A few of the modern-day outlaws, and their crimes, and links to buy their crimes:
All Boys Aren’t Blue by George M. Johnson — LGBTQ content
The Bluest Eye by Toni Morrison — depiction of sexual abuse
Gender Queer: A Memoir by Maia Kobabe — LGBTQ content
Lawn Boy by Jonathan Evison — LGBTQ content
Looking for Alaska by John Green — sexual content, foul language
The Perks of Being a Wallflower by Stephen Chbosky — depiction of sexual abuse, drug use, sexual content
Book Bans from the School Districts
While it’s been some time since the original Comstock laws had any legal effect, school boards nationwide maintain the ability to withdraw titles deemed “inappropriate” for young audiences. Book censors find their greatest influence on school boards as a result. It is the asserted goal of these censors-cum-board members to protect the children in their districts; protect from what, exactly, has been harder to ascertain. How can trends of homophobic bans, for instance, account for Maus being banned in a Tennessee school district in 2022?
As was the case 150-plus years ago, the driving reason for banning a book is the book’s potential to make the reader uncomfortable. And given that the inherent purpose of compelling literature— to discomfort the reader into a new way of thinking— has not changed in those 150-plus years, the conflict continues.

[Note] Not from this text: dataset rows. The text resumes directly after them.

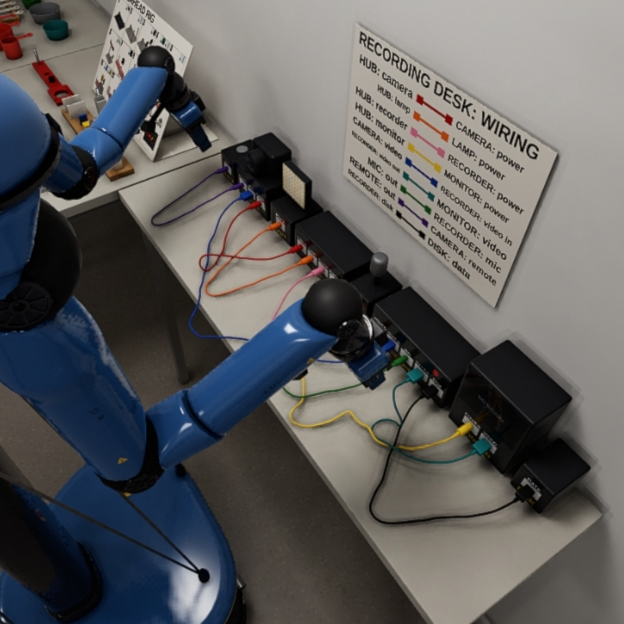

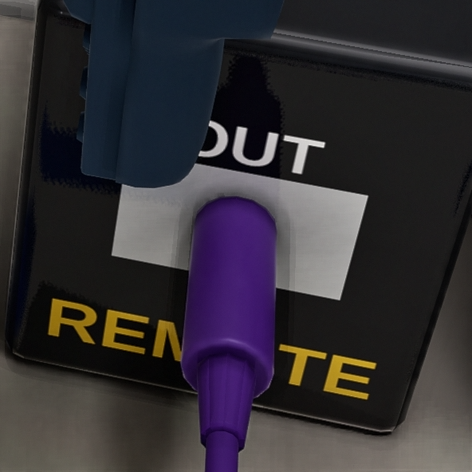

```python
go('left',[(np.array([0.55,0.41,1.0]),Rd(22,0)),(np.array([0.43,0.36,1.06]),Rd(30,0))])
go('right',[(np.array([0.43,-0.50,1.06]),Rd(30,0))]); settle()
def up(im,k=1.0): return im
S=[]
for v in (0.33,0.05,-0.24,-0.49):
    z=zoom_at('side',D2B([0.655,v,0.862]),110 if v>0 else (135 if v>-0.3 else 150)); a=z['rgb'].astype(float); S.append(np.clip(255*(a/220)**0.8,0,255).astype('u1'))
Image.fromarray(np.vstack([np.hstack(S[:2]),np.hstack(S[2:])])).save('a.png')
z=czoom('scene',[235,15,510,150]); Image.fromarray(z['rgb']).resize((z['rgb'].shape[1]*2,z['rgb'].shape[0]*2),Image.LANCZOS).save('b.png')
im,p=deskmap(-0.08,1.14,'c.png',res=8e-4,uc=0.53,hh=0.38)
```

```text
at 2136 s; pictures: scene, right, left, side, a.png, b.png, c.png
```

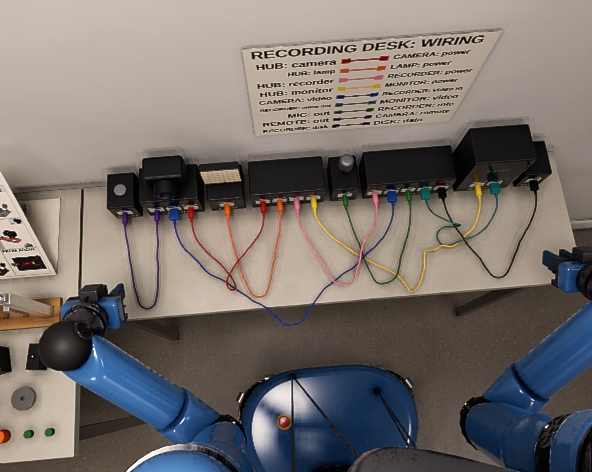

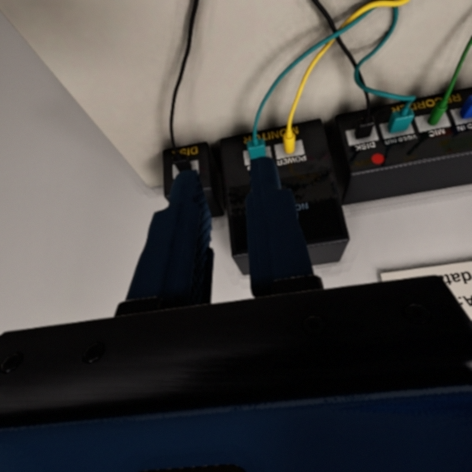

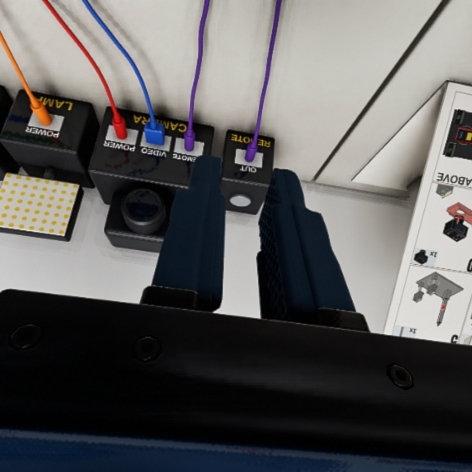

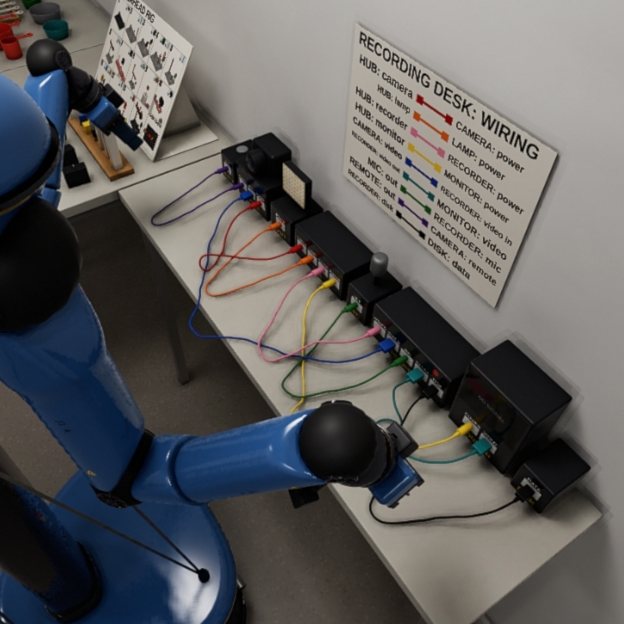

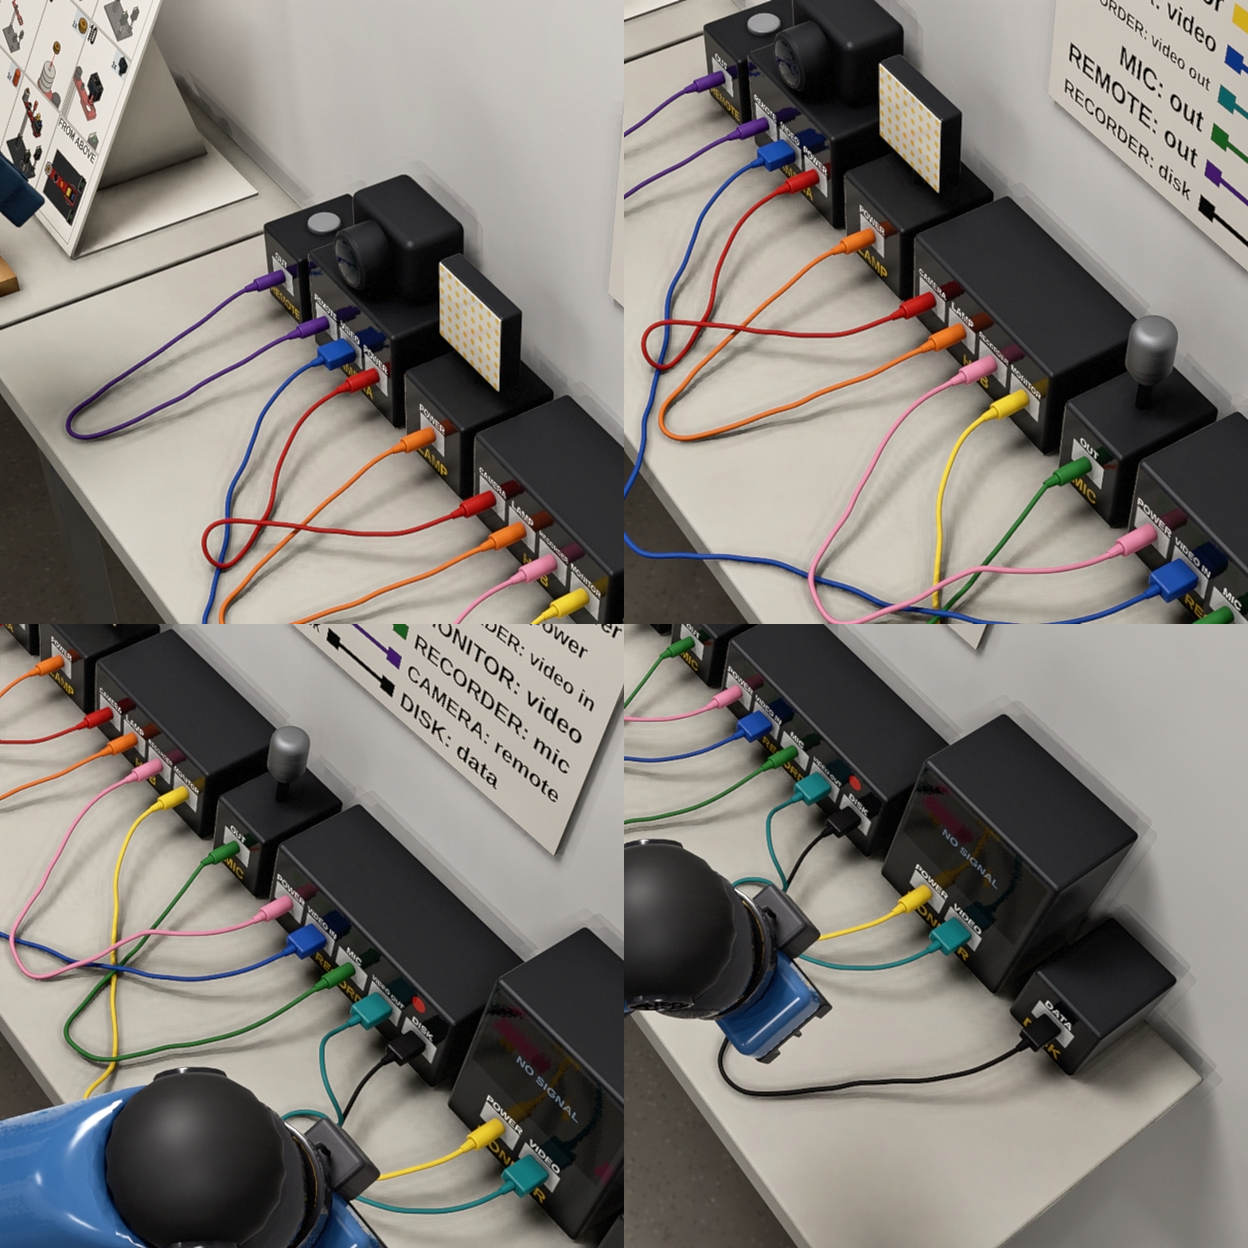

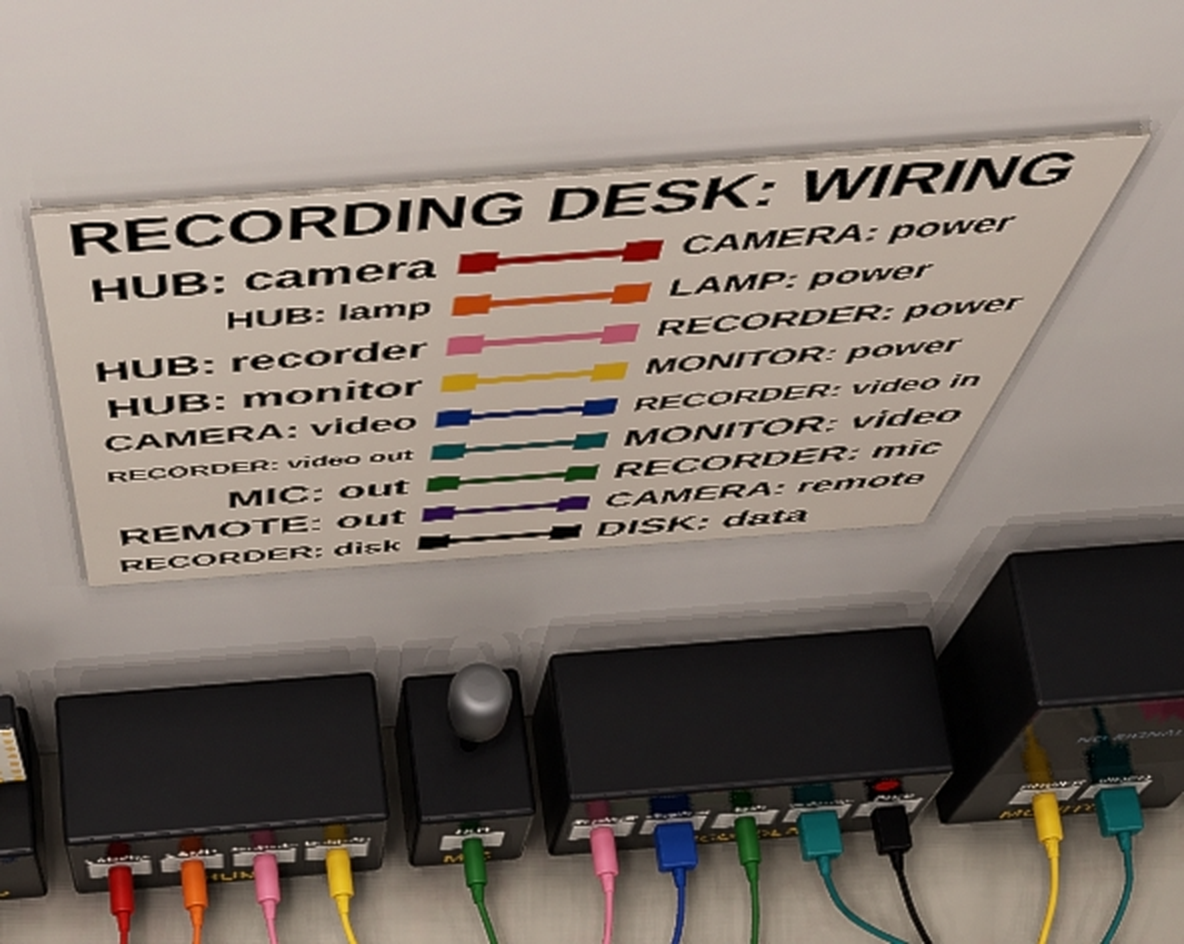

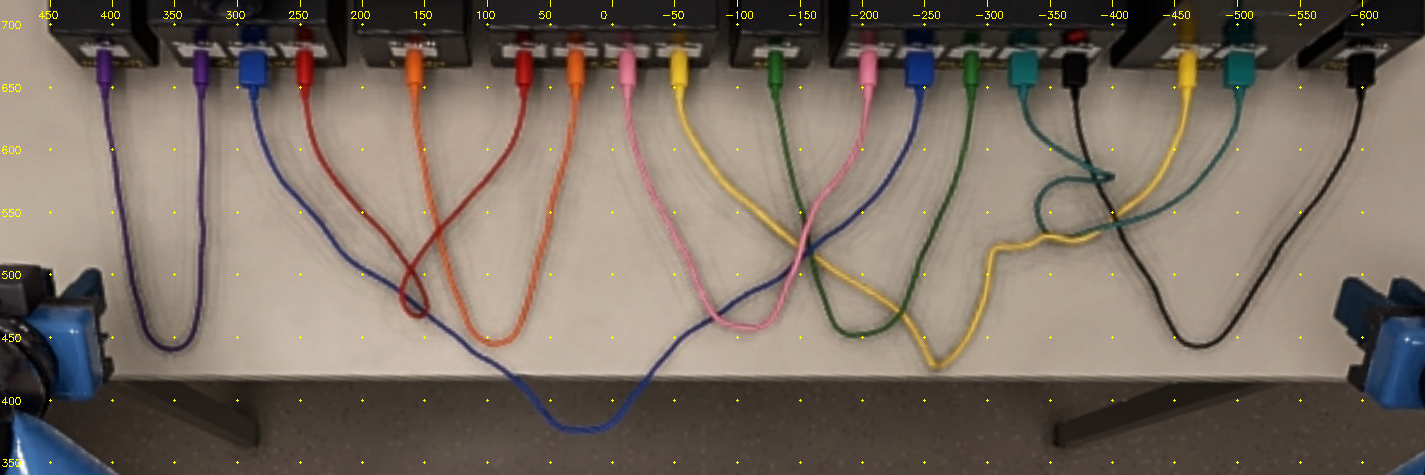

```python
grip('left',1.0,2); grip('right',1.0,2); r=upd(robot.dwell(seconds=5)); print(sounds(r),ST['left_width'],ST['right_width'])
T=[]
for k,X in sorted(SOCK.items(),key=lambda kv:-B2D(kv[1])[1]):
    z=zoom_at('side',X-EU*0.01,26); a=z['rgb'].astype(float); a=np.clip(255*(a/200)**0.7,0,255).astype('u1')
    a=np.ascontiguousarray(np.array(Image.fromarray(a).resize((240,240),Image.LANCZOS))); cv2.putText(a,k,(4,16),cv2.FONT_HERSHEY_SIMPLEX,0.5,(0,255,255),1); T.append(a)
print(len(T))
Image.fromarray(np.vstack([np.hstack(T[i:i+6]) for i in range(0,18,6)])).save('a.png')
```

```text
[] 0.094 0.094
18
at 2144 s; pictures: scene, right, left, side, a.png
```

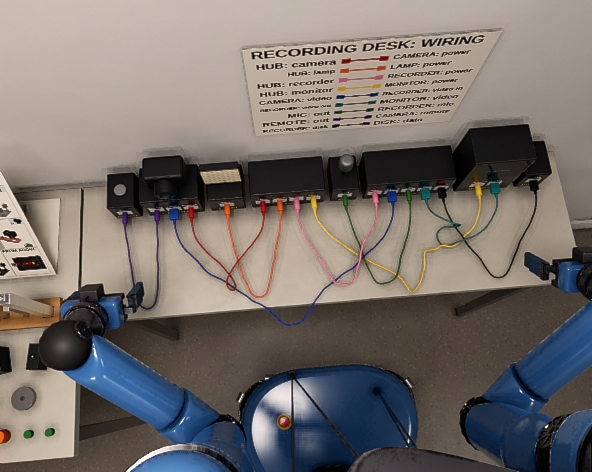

Countermovements: the ALA, the CBLDF, and Banned Books Week
Over the years, backlash to censorship and corresponding legislation has made just as strong, if not stronger, a racket as the bans themselves. The American Library Association (ALA) has worked to standardize an understanding of the reasons behind book bans— the top three found to be sexual content, offensive language, and the content being “unsuitable” to any age group— and combat the censorship that comes from these reasons. The Comic Book Legal Defense Fund (CBLDF) works towards similar goals concerning comic books, graphic novels, and manga. Once a year, the two groups and affiliate organizations come together for “Banned Books Week,” a celebration of historically banned books usually spanning the last full week of September.
Then and Now
From the first pamphlet banned in Colonial America to The Handmaid’s Tale, book bans show the dangerous slope from restricting First Amendment rights to encroaching on other human rights and freedoms— many of the same rights and freedoms, by no coincidence, being threatened by contemporary legislation.